Повернулась к двери, взглядом поздоровалась. И вернулась к таблице.
Ее компьютер стоял ближе к окну. Цокольный этаж позволял видеть все на тротуаре, у входа в контору, почти не вставая со стула. Она и поглядывала. Пока не увидела что-то раздражающее.
Фыркнув, она встала и молча вышла.
Марек задумался — ночная суета виной ее хмурому поведению или что другое? Он включил свой компьютер, ввел код и понял — локальные сети сбрендили. Машина требовала, чтобы юзер поочередно нажимал разные не относящиеся обычно к загрузке кнопки.
В дверь без стука заглянуло лицо.
Сперва Мареку показалось, что из памяти вынырнул сон. Лицо было черно-белым, рябым. Потом мелкие пятна встали на свои места, да и человек приоткрыл дверь чуть шире.
Марек уставился на пустой монитор, держа на роже выражение «каменная задница». Он узнал посетителя. Узнал еще до того, как посетитель, не здороваясь, вперся в кабинет.
Он был высок, даже несколько громоздок в своем светлом расстегнутом пиджаке и светлых же мешковатых брюках, он сутулился и шаркал подошвами, а смуглое лицо было разукрашено полосками белого пластыря, хотя человечество уже додумалось до телесного. Кроме того, посетитель был черноволос, а борода у него росла со скоростью взгляда, и щеки там, где не светились пластырные полоски, были уже в густой вороной щетине.
Очевидно, она заметила посетителя на входе в контору.
Марек подумал, что сейчас этот мужик спросит про нее и надо будет ответить что-то такое — угадать, какой ответ нужен ей. Пришла, но вызвали к начальству? Пришла, но уже на весь день ушла? Еще вообще не приходила?

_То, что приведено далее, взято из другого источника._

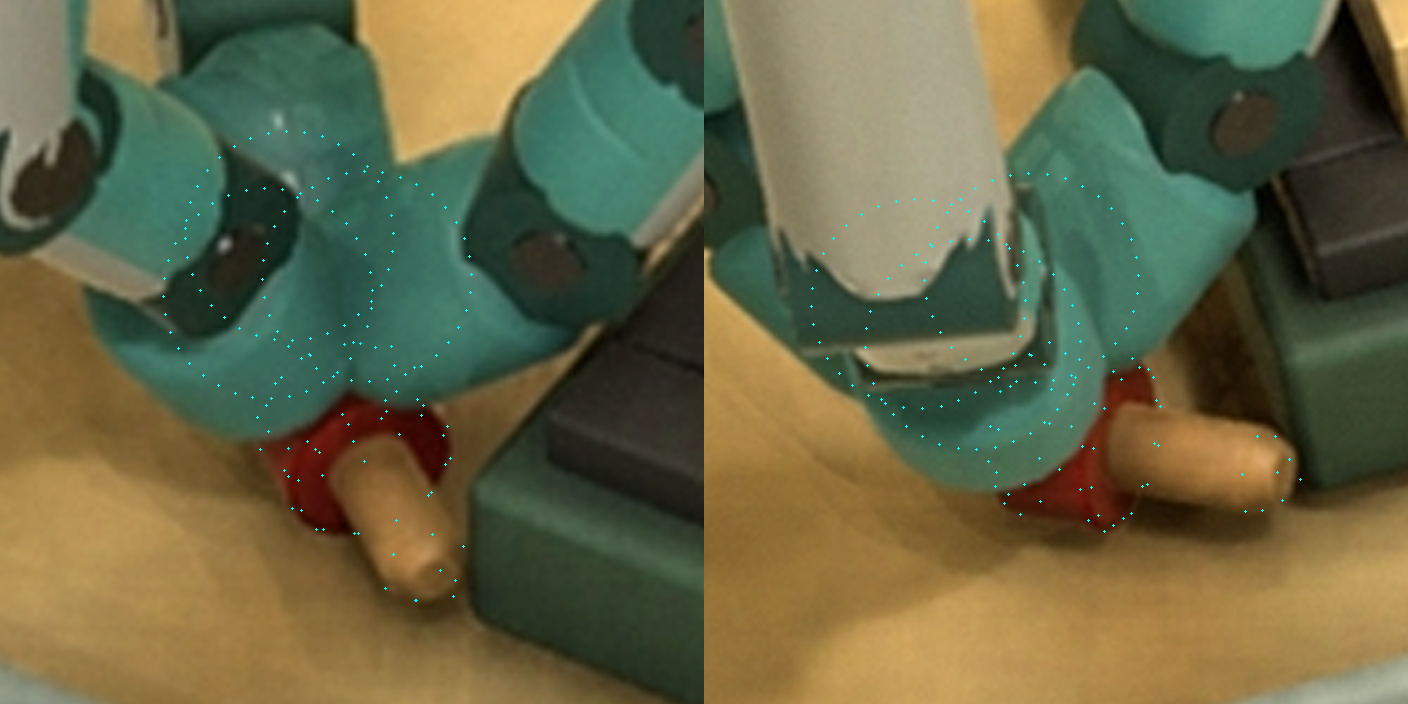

Последнее не канало — на стуле о пяти колесиках висела ее кофточка, та, ночная. Это что же — она даже не зашла домой переодеться? Или хоть оставить кофточку — ведь лето же, кому с утра нужен трикотаж с длинными рукавами?
Марек сделал вид, что с головой, по плечи, погрузился в монитор.
— Я вот принес, — сказал посетитель. И положил на ее стол пластиковую папочку, в которой узнавались газетные вырезки. — Это нужно сделать быстро, я плачу по срочному тарифу.
— Понял, — ответил Марек. — Передам.
А сам удивился — неужели ночной громила оказался всего-навсего банальным рекламодателем? Допустим, он на рынок новое слабительное пропихивает — вот, публикации принес, чтобы она по готовым образцам составила рекламный текст. И весь город, начитавшись, дружно сел на унитазы.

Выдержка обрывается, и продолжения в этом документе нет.